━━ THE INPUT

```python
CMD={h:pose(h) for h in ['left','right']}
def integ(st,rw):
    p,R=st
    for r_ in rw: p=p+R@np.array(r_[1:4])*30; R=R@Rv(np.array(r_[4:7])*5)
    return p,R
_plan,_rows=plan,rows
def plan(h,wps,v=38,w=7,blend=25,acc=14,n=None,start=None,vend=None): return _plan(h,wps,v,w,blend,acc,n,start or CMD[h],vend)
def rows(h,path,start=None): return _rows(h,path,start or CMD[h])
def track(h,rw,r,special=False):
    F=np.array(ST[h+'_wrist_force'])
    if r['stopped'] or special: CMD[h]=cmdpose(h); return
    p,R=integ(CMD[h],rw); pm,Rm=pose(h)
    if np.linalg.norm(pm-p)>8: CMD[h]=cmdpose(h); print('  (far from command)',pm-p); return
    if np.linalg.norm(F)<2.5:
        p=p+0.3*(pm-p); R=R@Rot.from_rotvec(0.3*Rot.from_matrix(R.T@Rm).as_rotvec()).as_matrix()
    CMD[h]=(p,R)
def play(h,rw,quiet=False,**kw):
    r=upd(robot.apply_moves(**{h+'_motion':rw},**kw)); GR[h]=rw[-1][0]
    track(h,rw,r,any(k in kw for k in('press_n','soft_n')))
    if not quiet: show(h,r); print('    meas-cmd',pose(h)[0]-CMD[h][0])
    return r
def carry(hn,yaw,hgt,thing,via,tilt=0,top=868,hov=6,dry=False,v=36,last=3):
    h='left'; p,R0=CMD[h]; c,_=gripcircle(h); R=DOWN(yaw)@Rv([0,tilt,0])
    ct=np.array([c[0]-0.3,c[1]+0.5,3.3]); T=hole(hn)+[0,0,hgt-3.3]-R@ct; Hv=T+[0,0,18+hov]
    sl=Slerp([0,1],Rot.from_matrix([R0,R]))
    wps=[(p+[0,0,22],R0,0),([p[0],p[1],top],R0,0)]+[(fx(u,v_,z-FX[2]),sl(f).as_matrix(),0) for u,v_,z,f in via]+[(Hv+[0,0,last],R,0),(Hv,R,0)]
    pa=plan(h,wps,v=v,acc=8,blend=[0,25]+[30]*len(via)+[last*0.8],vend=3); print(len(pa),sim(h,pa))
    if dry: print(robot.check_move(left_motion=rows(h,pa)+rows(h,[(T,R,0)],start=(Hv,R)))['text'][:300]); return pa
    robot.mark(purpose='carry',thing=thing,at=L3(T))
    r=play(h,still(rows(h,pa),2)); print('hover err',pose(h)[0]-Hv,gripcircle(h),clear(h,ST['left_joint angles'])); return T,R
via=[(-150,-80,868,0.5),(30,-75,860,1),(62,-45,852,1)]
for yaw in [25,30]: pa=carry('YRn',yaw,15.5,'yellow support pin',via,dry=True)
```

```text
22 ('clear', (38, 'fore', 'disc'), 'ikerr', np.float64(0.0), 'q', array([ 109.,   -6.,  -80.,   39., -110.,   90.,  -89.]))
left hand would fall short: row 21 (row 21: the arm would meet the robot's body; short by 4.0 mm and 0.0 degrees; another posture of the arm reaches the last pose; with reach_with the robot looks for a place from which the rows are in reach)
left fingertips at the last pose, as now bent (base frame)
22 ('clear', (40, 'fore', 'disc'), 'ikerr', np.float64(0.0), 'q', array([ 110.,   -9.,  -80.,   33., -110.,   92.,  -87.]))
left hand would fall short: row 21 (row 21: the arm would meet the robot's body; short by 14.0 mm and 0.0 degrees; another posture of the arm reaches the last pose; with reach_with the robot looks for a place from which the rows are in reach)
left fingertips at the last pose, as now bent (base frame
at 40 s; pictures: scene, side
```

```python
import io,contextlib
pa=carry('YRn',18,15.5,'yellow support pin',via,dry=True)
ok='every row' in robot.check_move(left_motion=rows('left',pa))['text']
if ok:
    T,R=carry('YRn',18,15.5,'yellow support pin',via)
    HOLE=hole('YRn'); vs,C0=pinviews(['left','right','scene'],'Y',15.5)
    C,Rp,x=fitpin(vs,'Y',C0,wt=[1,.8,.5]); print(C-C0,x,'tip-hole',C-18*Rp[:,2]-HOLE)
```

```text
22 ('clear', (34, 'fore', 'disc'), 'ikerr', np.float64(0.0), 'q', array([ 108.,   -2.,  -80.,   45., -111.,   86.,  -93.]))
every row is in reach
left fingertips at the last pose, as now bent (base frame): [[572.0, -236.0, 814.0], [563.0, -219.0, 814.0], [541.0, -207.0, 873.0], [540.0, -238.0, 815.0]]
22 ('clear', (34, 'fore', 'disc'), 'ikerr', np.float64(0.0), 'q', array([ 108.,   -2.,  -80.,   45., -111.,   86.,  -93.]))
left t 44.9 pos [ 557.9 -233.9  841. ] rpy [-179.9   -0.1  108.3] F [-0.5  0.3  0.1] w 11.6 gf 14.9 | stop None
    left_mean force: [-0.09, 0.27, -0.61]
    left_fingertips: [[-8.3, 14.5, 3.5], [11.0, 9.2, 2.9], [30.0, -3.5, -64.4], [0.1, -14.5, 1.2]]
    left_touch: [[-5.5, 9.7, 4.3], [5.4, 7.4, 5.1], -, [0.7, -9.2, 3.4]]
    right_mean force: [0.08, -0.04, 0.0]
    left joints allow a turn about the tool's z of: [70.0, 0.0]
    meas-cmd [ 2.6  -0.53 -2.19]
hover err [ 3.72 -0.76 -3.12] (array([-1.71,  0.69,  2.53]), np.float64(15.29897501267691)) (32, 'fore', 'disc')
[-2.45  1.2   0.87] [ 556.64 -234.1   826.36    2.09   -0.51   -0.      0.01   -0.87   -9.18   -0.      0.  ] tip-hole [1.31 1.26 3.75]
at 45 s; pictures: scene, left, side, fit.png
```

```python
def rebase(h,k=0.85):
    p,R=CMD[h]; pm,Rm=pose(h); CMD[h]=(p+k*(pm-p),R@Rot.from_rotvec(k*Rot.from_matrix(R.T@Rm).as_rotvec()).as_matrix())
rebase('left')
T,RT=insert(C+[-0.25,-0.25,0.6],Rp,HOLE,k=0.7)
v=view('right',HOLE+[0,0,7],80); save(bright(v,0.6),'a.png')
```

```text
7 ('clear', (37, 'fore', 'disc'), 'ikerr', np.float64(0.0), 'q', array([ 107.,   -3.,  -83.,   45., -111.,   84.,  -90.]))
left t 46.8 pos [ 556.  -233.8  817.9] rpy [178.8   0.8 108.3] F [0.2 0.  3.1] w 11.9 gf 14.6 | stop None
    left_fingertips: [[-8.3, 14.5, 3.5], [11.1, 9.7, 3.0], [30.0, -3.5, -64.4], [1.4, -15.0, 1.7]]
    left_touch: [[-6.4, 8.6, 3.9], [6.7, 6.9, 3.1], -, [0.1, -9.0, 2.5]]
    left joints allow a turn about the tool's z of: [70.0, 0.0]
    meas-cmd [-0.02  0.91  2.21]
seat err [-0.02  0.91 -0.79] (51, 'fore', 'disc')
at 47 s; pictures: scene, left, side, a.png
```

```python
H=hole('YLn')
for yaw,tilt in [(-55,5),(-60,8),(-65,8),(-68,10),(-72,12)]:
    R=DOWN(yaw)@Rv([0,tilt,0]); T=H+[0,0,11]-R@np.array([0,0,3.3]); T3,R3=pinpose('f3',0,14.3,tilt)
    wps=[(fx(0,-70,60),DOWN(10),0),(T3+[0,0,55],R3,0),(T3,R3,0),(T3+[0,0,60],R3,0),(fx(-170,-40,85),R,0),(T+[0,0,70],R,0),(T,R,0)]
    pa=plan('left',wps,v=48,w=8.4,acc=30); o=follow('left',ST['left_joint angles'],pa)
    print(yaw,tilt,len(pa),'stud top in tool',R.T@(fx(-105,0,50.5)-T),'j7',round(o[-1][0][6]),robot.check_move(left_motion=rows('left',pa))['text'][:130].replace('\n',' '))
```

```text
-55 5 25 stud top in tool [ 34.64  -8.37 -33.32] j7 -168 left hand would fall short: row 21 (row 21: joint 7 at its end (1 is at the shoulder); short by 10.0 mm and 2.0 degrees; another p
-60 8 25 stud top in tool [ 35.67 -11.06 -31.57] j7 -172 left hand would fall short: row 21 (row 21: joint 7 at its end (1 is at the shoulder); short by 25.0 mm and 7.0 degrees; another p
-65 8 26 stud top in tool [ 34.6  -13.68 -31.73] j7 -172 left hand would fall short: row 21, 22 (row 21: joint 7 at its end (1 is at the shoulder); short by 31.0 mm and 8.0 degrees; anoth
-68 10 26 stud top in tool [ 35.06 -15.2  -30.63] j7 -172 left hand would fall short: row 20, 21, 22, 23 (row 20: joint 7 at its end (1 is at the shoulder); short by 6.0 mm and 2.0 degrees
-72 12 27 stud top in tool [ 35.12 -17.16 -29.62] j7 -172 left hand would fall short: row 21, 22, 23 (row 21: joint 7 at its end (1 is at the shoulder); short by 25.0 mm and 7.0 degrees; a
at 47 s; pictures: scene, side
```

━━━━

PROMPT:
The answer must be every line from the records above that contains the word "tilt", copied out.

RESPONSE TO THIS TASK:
def carry(hn,yaw,hgt,thing,via,tilt=0,top=868,hov=6,dry=False,v=36,last=3):
    h='left'; p,R0=CMD[h]; c,_=gripcircle(h); R=DOWN(yaw)@Rv([0,tilt,0])
for yaw,tilt in [(-55,5),(-60,8),(-65,8),(-68,10),(-72,12)]:
    R=DOWN(yaw)@Rv([0,tilt,0]); T=H+[0,0,11]-R@np.array([0,0,3.3]); T3,R3=pinpose('f3',0,14.3,tilt)
    print(yaw,tilt,len(pa),'stud top in tool',R.T@(fx(-105,0,50.5)-T),'j7',round(o[-1][0][6]),robot.check_move(left_motion=rows('left',pa))['text'][:130].replace('\n',' '))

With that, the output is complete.